Philly on April 9, 2013 at 6:49 PM
Says ‘South’ now; corrected?
Midas on April 9, 2013 at 6:59 PM
Jeez, the libertarians are ‘slow’. We have an international treaty with South Korea. We always honor our treaties. Period. Financial pointyheads will always complain. Thats in their nature. Lol.
tommy71 on April 9, 2013 at 7:01 PM
Isn’t that a contradiction?
JetBoy on April 9, 2013 at 7:08 PM
For nearly two decades the U.S. stalwartly fought for the six party talks. The bipartisan consensus in the foreign policy establishment is and was that bilateral talks would quickly turn into pure blackmail sessions, and the potential for crises (and danger to the world) would grow larger.
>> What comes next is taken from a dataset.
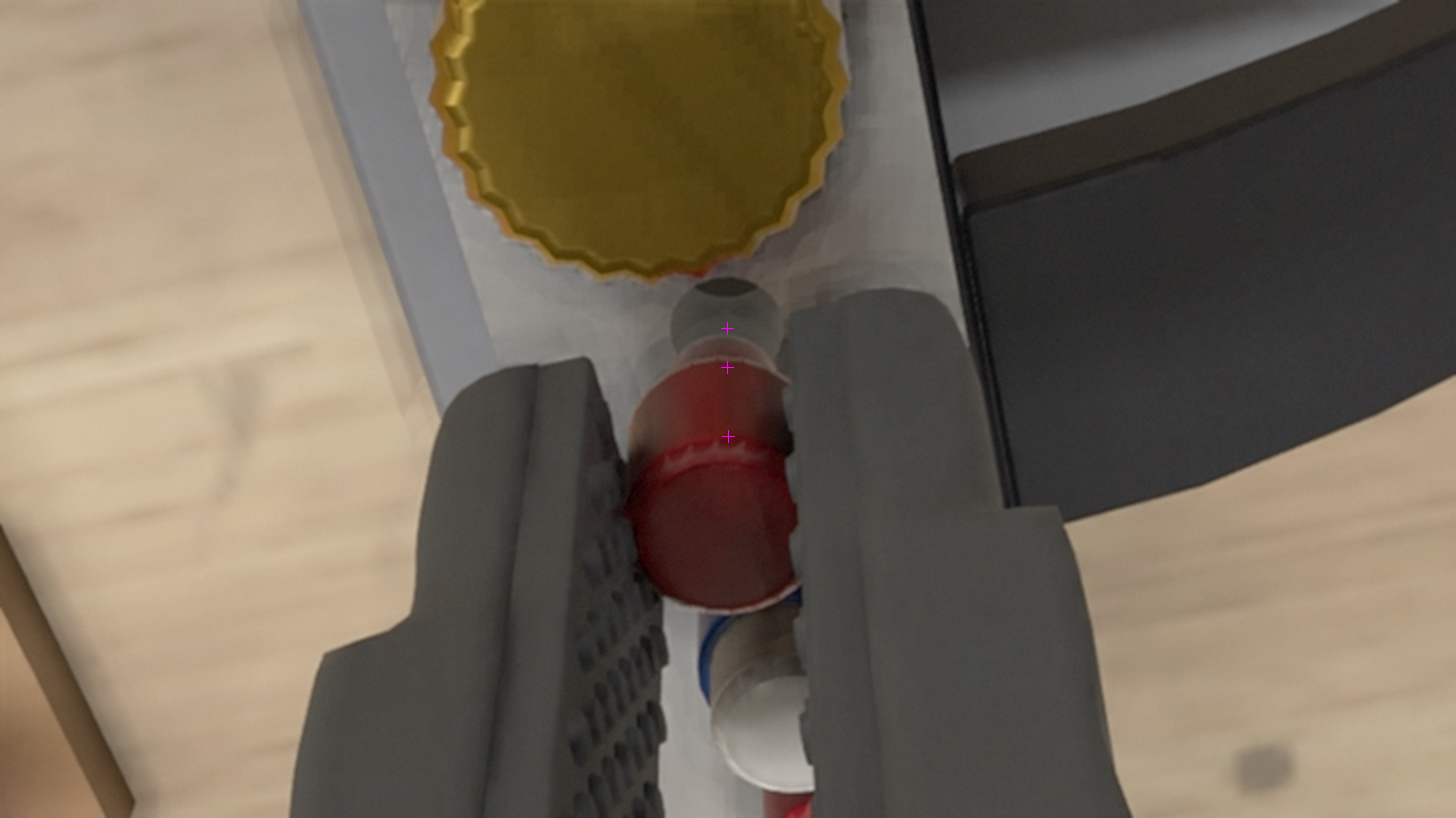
America fought for those talks for twenty years, un Democrat and GOP administrations, precisely because the alternative would endanger alliances and, potentially, populations.
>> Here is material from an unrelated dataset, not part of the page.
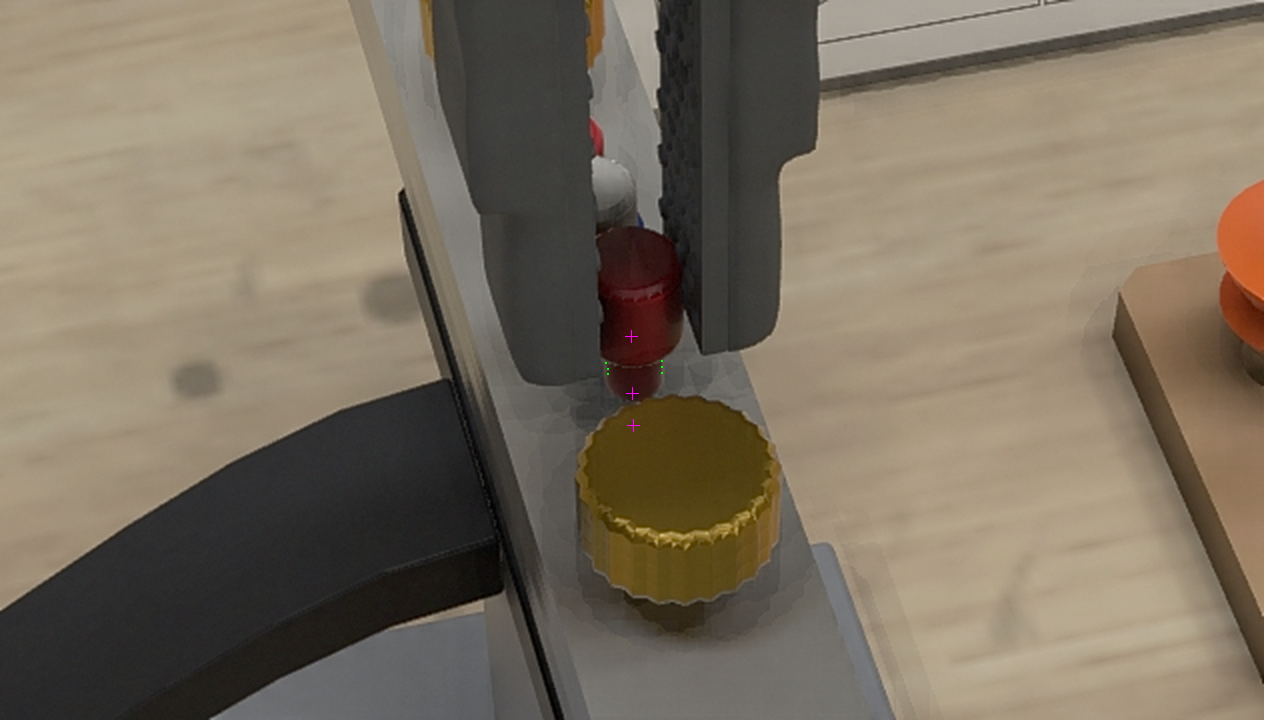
So in come the Obama smarty-pants. And look where we are: they give in, and commence bilateral talks (even if they aren’t calling them that formally). The Japanese are scared out of their minds, because the Americans have been secretly negotiating with their craziest enemies, and the NORKS are threatening world peace.
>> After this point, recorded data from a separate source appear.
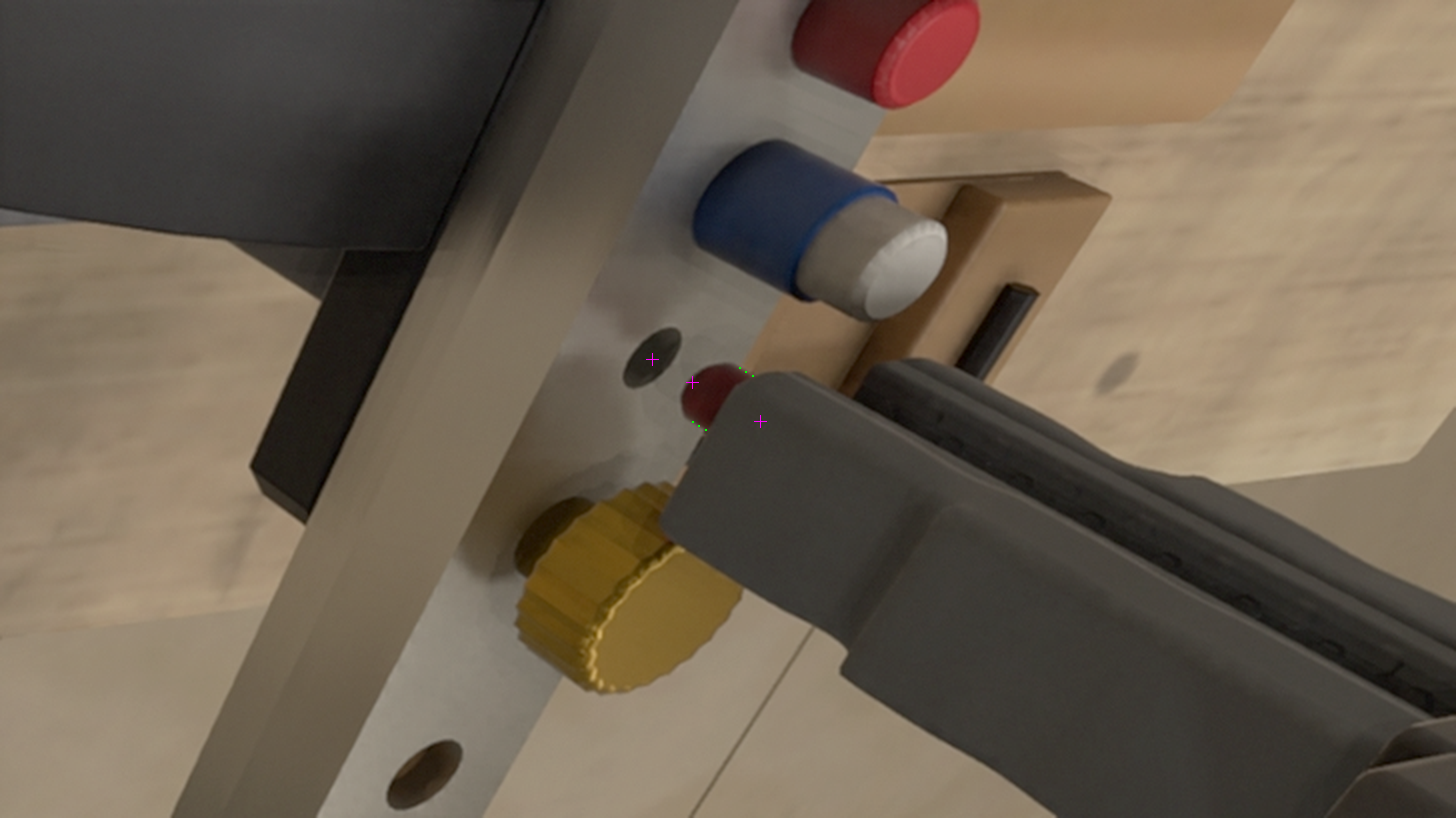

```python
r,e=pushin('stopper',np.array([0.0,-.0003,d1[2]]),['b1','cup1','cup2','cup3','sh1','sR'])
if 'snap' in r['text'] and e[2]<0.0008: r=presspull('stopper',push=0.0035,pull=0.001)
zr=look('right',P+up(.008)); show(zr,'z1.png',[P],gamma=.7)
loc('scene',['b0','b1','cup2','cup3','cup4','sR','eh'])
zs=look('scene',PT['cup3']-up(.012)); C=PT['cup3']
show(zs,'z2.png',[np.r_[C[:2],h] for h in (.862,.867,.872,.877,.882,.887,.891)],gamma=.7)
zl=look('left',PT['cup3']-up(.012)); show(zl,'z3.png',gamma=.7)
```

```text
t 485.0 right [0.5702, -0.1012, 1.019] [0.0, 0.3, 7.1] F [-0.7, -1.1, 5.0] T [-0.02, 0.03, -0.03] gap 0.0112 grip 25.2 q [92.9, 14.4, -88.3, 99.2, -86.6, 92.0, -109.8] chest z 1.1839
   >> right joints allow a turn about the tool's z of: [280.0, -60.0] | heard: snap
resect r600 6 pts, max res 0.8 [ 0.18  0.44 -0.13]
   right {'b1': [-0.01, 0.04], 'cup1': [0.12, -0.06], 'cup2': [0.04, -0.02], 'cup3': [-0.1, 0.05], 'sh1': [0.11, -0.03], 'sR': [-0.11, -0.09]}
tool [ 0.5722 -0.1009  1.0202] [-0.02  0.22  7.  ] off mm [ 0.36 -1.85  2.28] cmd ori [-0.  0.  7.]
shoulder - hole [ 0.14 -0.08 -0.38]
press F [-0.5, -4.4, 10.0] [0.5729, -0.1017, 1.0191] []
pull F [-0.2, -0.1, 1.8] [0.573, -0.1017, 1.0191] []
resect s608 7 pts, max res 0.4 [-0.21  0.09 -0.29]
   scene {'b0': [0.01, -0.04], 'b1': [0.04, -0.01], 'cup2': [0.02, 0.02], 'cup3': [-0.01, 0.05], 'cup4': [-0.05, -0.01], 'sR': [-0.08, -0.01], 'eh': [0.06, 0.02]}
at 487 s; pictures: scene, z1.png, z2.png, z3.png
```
There is no imbecility too far off the balance-beam for these Democrats.
MTF on April 9, 2013 at 7:12 PM
North Korea is full of it, they aren’t going to do anything more than try to test a few missiles (that might get shot out of the sky by Japan, assuming they make it that far), and irradiate their own lands. I gotta say, Obama is actually handling a foreign ‘crisis’ pretty well for once. China has been flexing its muscle against a lot of our allies in the region lately, particularly against Japan over the Senkakus. Obama is using the North’s belligerence as cover for bolstering the defenses of our Pacific allies, and calling out the Kim regime as a bunch of blowhards in the process.
Lawdawg86 on April 9, 2013 at 7:17 PM
I’m betting Obama sent an IPod with all his speeches and a box of DVDs that only work in the US.
Should have sent him your recipe for Getman Shepard Soufflé, you limpd!ck jug eared jackhat.
RovesChins on April 9, 2013 at 7:22 PM
…no food…no peace
KOOLAID2 on April 9, 2013 at 7:53 PM
How about offering them Dennis Rodman and a player to be named later?
Happy Nomad on April 9, 2013 at 8:29 PM
yes.
Just pointing out how easy it is to get them “confused” when talking about the conflict. not trying to say Allah thought there were troops in North korea.
unseen on April 9, 2013 at 8:33 PM
Not sure I can follow this let the South do it…blah blah twice as many people, blah blah 40X larger wallet. Would the South want to risk what they built or would they make a sweet sweet deal with China as their new protector? My bet, the latter. Smart power indeed, inside The Great Wall.
Limerick on April 9, 2013 at 8:53 PM
Hmm.
slickwillie2001 on April 9, 2013 at 9:13 PM
A North Korea crisis might be a good thing. It will collapse like a house-of-cards, and perhaps the “international community” (of hypocrites) can get off their backsides and end the NK concentration camps.
NK as a society does not have far to fall, so I recommend kicking away the stool and letting them hang.
The Norks are not completely nuts. Nobody has done anything to provoke them. They hope to get some freebies to keep their pantomime on the road. They can probably launch a few missiles but I doubt they can hit anything. A first launch with a nuke would be instant death for them, they have to know that. And Obama would love to be credited with saving the free world, so he’ll be ready with his finger on the buzzer.
The only thing we know they have done for sure is to fire at some SK fishing boats and worry some islands, so I don’t think nuclear is the next stage (even if they can do it). They probably need gas money for the launching trucks.
virgo on April 9, 2013 at 10:20 PM
good point.
unseen on April 9, 2013 at 10:27 PM
Deterrent
Fry the little bastard. No one will really care.
Unite the peninsula into one Korea under the flag of South Korea.
Give the infrastructure reconstruction contracts to China.
China will kiss off Lil Kim, the Koreas will again be united.
The World will be at ease and no one will mess with us for a long time to come.